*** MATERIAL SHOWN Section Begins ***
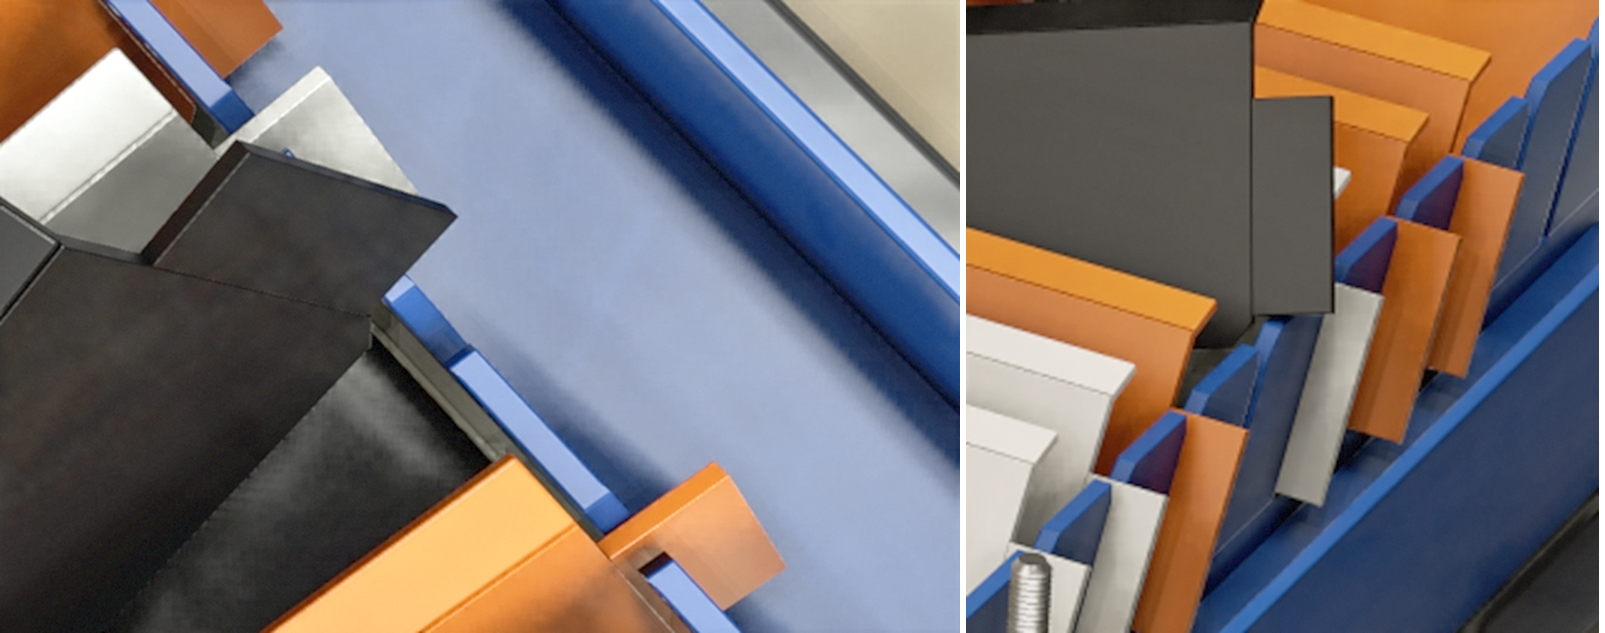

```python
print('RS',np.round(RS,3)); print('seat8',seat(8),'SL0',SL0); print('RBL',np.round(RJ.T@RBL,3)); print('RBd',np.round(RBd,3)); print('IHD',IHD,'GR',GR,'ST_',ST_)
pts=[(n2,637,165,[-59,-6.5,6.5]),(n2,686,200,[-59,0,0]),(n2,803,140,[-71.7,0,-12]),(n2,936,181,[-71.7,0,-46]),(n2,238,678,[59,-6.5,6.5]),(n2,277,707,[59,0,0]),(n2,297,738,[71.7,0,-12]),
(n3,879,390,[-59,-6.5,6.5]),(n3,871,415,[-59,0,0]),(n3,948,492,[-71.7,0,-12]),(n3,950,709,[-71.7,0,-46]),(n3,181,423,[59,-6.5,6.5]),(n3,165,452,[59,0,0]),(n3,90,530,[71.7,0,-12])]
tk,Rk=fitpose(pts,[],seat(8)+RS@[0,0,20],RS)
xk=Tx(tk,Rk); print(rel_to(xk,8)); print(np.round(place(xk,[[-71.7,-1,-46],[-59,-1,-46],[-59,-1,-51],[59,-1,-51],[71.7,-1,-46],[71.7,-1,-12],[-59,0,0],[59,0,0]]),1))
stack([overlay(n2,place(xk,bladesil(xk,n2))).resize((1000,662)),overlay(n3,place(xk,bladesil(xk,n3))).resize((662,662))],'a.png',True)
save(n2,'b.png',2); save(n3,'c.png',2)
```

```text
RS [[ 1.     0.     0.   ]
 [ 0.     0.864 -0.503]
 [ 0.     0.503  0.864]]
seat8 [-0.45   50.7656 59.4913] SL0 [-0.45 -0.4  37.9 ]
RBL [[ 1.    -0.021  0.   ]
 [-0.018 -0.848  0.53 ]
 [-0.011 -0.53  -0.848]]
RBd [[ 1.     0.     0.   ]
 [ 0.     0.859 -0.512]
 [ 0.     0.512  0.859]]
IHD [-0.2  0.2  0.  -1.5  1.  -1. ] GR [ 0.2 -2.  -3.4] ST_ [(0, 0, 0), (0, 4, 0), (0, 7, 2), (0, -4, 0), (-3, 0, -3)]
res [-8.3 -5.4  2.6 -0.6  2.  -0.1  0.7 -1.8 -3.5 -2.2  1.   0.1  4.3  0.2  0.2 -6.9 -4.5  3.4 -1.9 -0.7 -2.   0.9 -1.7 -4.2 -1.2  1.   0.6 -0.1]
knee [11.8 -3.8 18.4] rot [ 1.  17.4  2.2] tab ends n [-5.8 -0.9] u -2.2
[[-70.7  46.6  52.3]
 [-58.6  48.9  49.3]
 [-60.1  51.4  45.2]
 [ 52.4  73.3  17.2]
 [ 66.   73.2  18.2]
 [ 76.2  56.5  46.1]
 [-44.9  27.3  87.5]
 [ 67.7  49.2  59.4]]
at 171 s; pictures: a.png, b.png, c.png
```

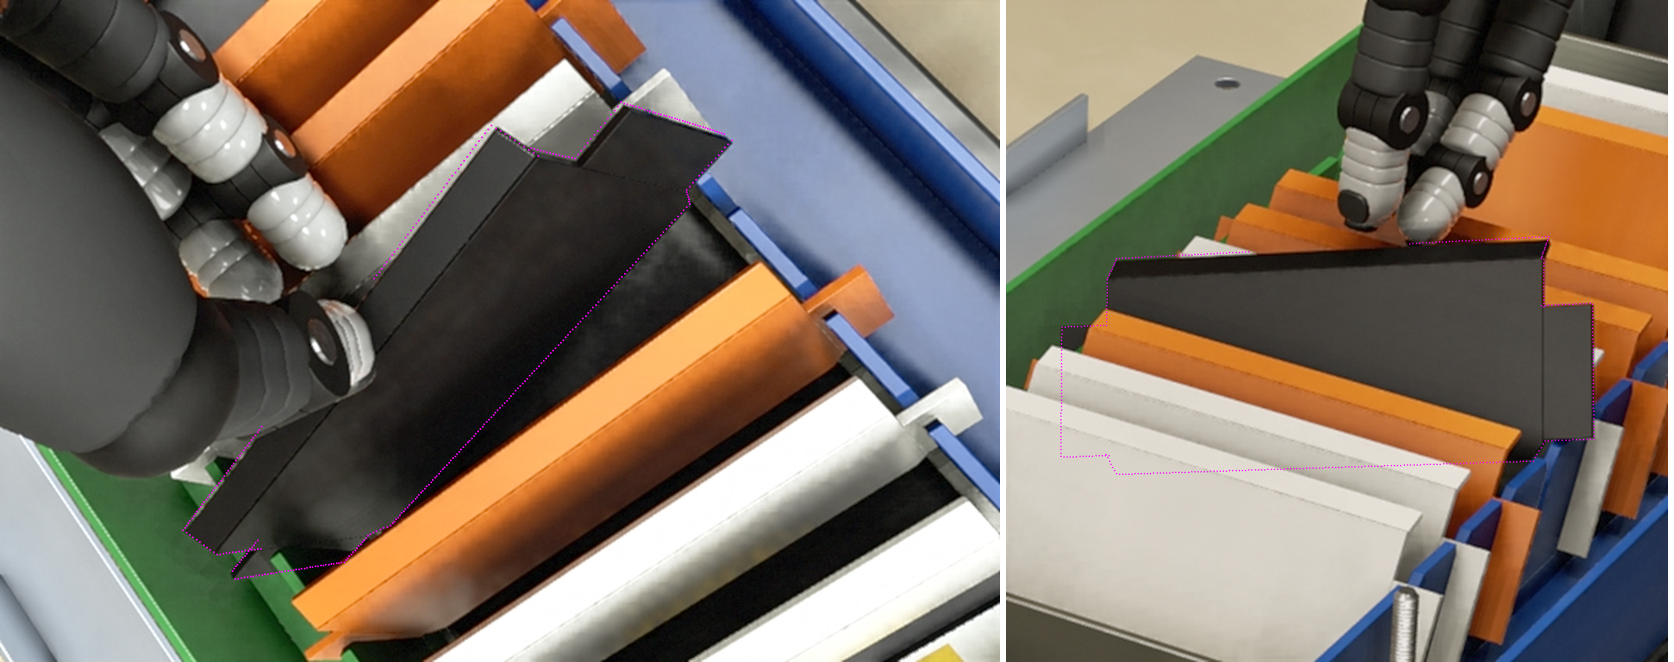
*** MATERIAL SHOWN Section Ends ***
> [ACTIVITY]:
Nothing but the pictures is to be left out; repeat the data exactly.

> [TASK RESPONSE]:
```python
print('RS',np.round(RS,3)); print('seat8',seat(8),'SL0',SL0); print('RBL',np.round(RJ.T@RBL,3)); print('RBd',np.round(RBd,3)); print('IHD',IHD,'GR',GR,'ST_',ST_)
pts=[(n2,637,165,[-59,-6.5,6.5]),(n2,686,200,[-59,0,0]),(n2,803,140,[-71.7,0,-12]),(n2,936,181,[-71.7,0,-46]),(n2,238,678,[59,-6.5,6.5]),(n2,277,707,[59,0,0]),(n2,297,738,[71.7,0,-12]),
(n3,879,390,[-59,-6.5,6.5]),(n3,871,415,[-59,0,0]),(n3,948,492,[-71.7,0,-12]),(n3,950,709,[-71.7,0,-46]),(n3,181,423,[59,-6.5,6.5]),(n3,165,452,[59,0,0]),(n3,90,530,[71.7,0,-12])]
tk,Rk=fitpose(pts,[],seat(8)+RS@[0,0,20],RS)
xk=Tx(tk,Rk); print(rel_to(xk,8)); print(np.round(place(xk,[[-71.7,-1,-46],[-59,-1,-46],[-59,-1,-51],[59,-1,-51],[71.7,-1,-46],[71.7,-1,-12],[-59,0,0],[59,0,0]]),1))
stack([overlay(n2,place(xk,bladesil(xk,n2))).resize((1000,662)),overlay(n3,place(xk,bladesil(xk,n3))).resize((662,662))],'a.png',True)
save(n2,'b.png',2); save(n3,'c.png',2)
```

```text
RS [[ 1.     0.     0.   ]
 [ 0.     0.864 -0.503]
 [ 0.     0.503  0.864]]
seat8 [-0.45   50.7656 59.4913] SL0 [-0.45 -0.4  37.9 ]
RBL [[ 1.    -0.021  0.   ]
 [-0.018 -0.848  0.53 ]
 [-0.011 -0.53  -0.848]]
RBd [[ 1.     0.     0.   ]
 [ 0.     0.859 -0.512]
 [ 0.     0.512  0.859]]
IHD [-0.2  0.2  0.  -1.5  1.  -1. ] GR [ 0.2 -2.  -3.4] ST_ [(0, 0, 0), (0, 4, 0), (0, 7, 2), (0, -4, 0), (-3, 0, -3)]
res [-8.3 -5.4  2.6 -0.6  2.  -0.1  0.7 -1.8 -3.5 -2.2  1.   0.1  4.3  0.2  0.2 -6.9 -4.5  3.4 -1.9 -0.7 -2.   0.9 -1.7 -4.2 -1.2  1.   0.6 -0.1]
knee [11.8 -3.8 18.4] rot [ 1.  17.4  2.2] tab ends n [-5.8 -0.9] u -2.2
[[-70.7  46.6  52.3]
 [-58.6  48.9  49.3]
 [-60.1  51.4  45.2]
 [ 52.4  73.3  17.2]
 [ 66.   73.2  18.2]
 [ 76.2  56.5  46.1]
 [-44.9  27.3  87.5]
 [ 67.7  49.2  59.4]]
at 171 s; pictures: a.png, b.png, c.png
```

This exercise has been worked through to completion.